Chili's was good, met Liam's friend Max, conversation, all that. Tom canceled his Saturday morning game on Saturday morning, which made his upcoming award ceremony even better.

All the usual stuff: vendors, auction, the always-awesome Phoenica restaurant, the cool student center. I got some loot and Tom surprised me with a t-shirt.
Cory ran Feast of Legends, an RPG designed by Wendy's as some sort of bizarre marketing scheme. The menu puns are hilariously corny. We had fun being all stupid and corporate the whole time. Cory hammed it up just right.
My Gangbusters game started off normal enough, with a gang of whiskey runners trying to find out how a rival gang was suddenly getting so much cheap, high-quality booze. Then it started getting weird, with a whole town coming out at night to search for bits of something in the grass, then screaming like pod people upon seeing an outsider spying on them. Then it was all monsters and slime and a meteor and a creepy old lady talking to metal box which she called, "mother." Tom has a bit more about it in his blog.

I always wanted to do a surprise session like this, because there's one thing about horror games that always gets lost because the players know they're in a horror game. If people were really exposed to freaky supernatural stuff, they would keep looking for another explanation. Part of the horror is the inability to accept it. And it worked, which is good because now they'll always see it coming, even when it's not, so this was my only shot.

At the El Vaquero after-party, Jerry and I presented Tom with his Quitters' Club award.

Sunday, February 23, 2020


I've been trying to make the second season (Session 5 on) of the Defenders campaign a little more "ramped up" and it seems to be going well. We've got more dangerous opponents, more mystery, and more guest stars. We even picked up a new player last time. The gang continues to surprise me as well.

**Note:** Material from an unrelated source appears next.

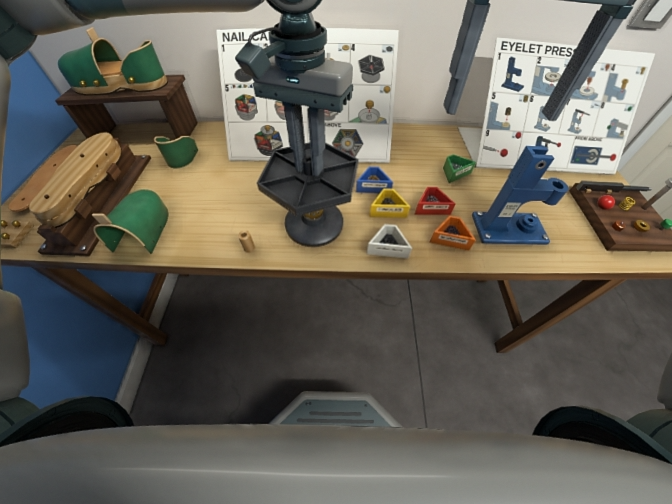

Another thing we've done is to switch to an alternative dice-rolling method. Instead of both the player and GM rolling one die and adding the modifiers, it's almost all on the players. They roll two dice, one designated as positive and one negative. The total is then added to the same stuff and compared with a target number, usually the appropriate ability score of an NPC. In player vs. player rolls, we use the old method. Mathematically, it's the same, but it helps me focus more on what's going on if I let the players do all the rolling.

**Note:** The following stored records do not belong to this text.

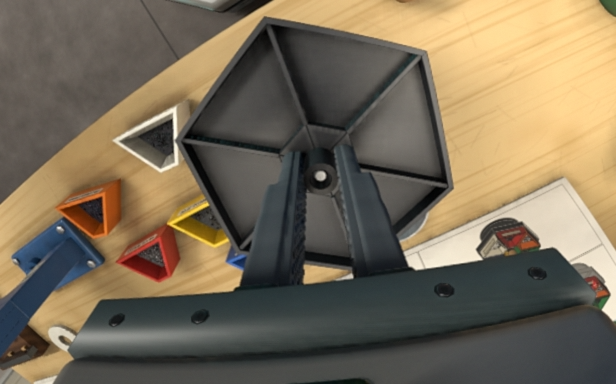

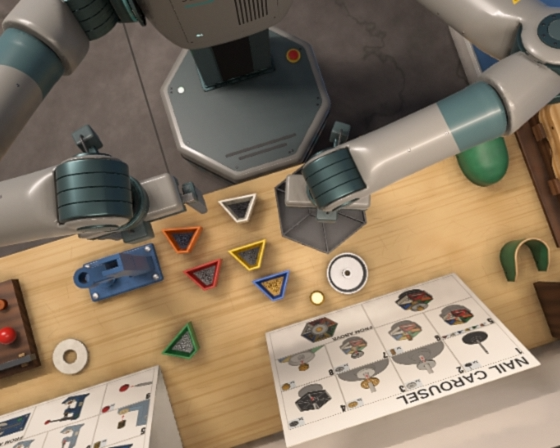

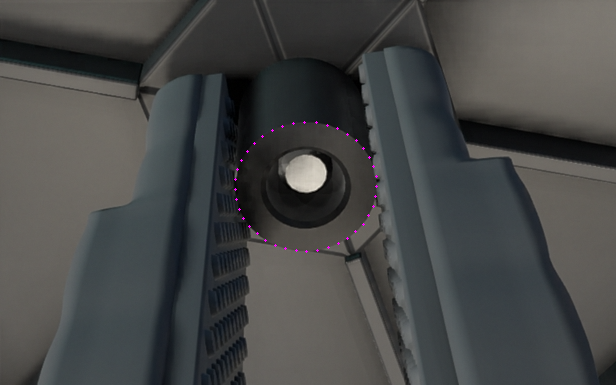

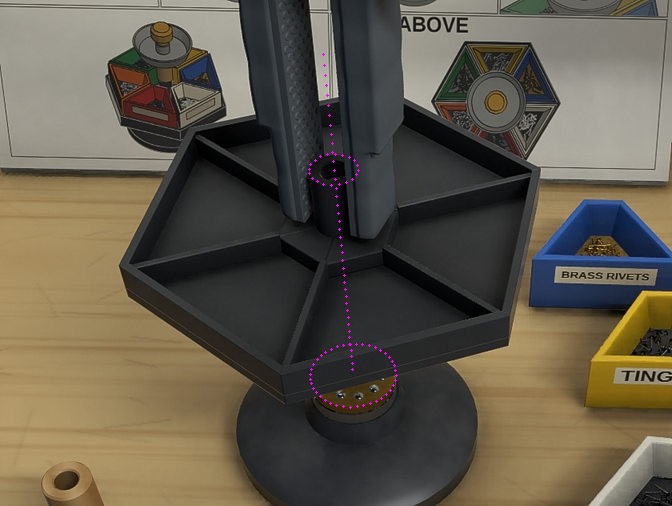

Session 7 Recap (02/22/20)

Over the course of the morning, they all eventually saw the latest Daily Bugle headline, Dazzler Lights up WITHOUT Props which showed a picture of Alison dazzle-blasting Pandora. The article, credited to "E. Brock" went on to describe the fight and continued to make the point that Dazzler had powers and was not just using stage lights and technological tricks.

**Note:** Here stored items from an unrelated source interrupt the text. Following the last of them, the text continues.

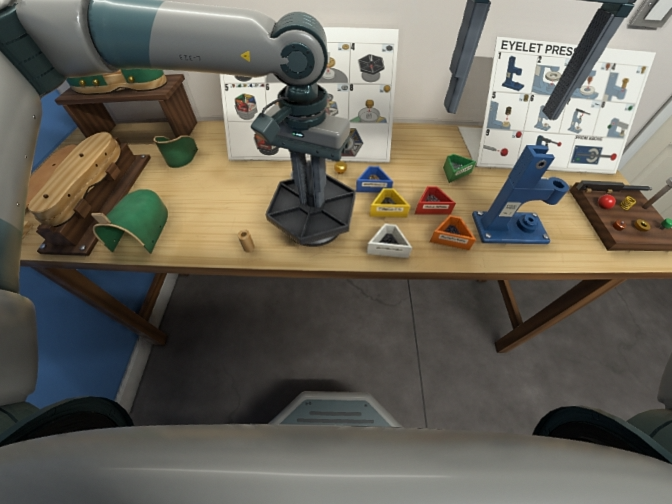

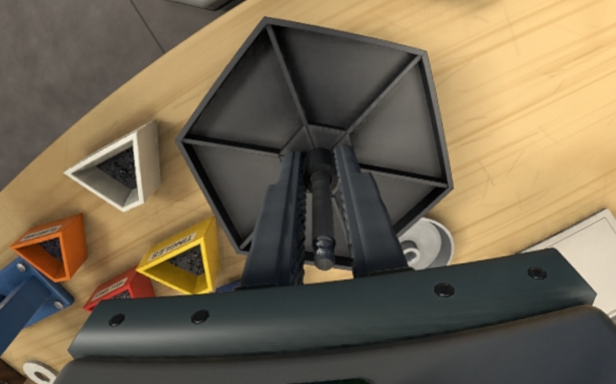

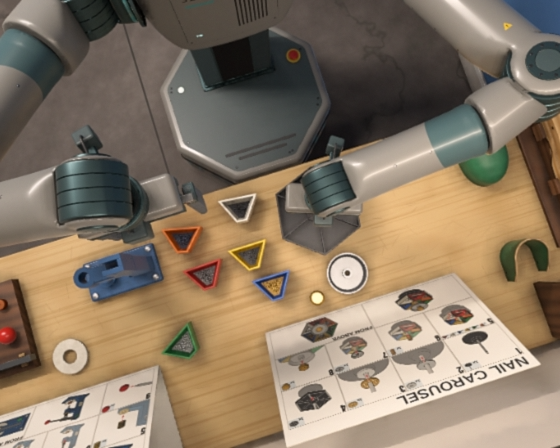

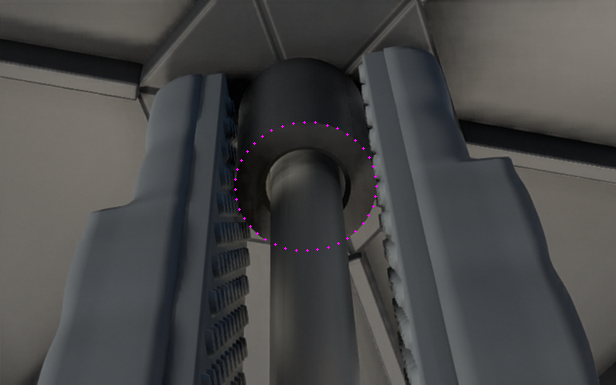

There was also a short article about Moon Knight fighting a werewolf. This seemed odd to Ali, who had seen Moon Knight die, way back in the prologue. Don't worry about that, though; it's just one of those random unrelated plot threads I like to drop.

Eventually the three got together on a rickshaw because Jessica was using a Malaysian burner phone and the only ride-share app was "TurtleRabbit." Seeing the crowd of reporters, Jess pulled up her hood. One reporter asked if Jessica and Pam were Dazzler's "superhero gal pals" and Ali said the team was "Dazzler and Her Amazing Friends."

Alison wanted to talk to her manager, Harry Osgood, about her newspaper appearance and wanted Jess to interrogate Cassie, whose name was on the list, while they were there. Jessica actually bonded with Cassie about their shared issues with Alison while Ali and Pam talked to Harry.

Harry said he was disappointed that Ali had kept her secret, but he had been swamped with job offers since the news broke, and had several for Ali to choose from just for this coming weekend. She chose a concert at Stage 48 in Hell's Kitchen. Asked if this was really a good thing after all, Harry said Ali should be careful, but it was certainly a big opportunity.

Outside, Ali found out that, while Jessica had made friends with Cassie, she hadn't asked her anything about Hydra. At Ali's insistence, Jessica went back in and said, "By the way, are you a Hydra?" Cassie said she didn't know what that was about so Jessica followed up with a question about being sick after the incident with Kilgrave. She said she hadn't.

The plan after that was to split up, each one taking part of the list.

Alison started with Jackson Day, the closest one to where she already was. He was a dock worker and a first glibly denied suffering any illness after the incident. Then he got a pained look and adopted a completely different manner, saying that yes, he had been sick, and had suffered blackouts occasionally since. He had still never heard anything about a hydra, though. She thanked him and texted the others that they should look into him further.

Pam started with Dontay Jackson, a lawyer at Hogarth & Associates, but couldn't get in to see him until next week, so she moved on to Corwin Manson. Manson was a copy editor at the Bugle, and he hadn't been sick or heard anything about a hydra, but he did remember a chunk of a story that had never been printed. The reporter had interviewed and done background research on everyone present and noted that several of them were sick shortly after. Pam verified that Madelyne Pryor had been one of them and moved on.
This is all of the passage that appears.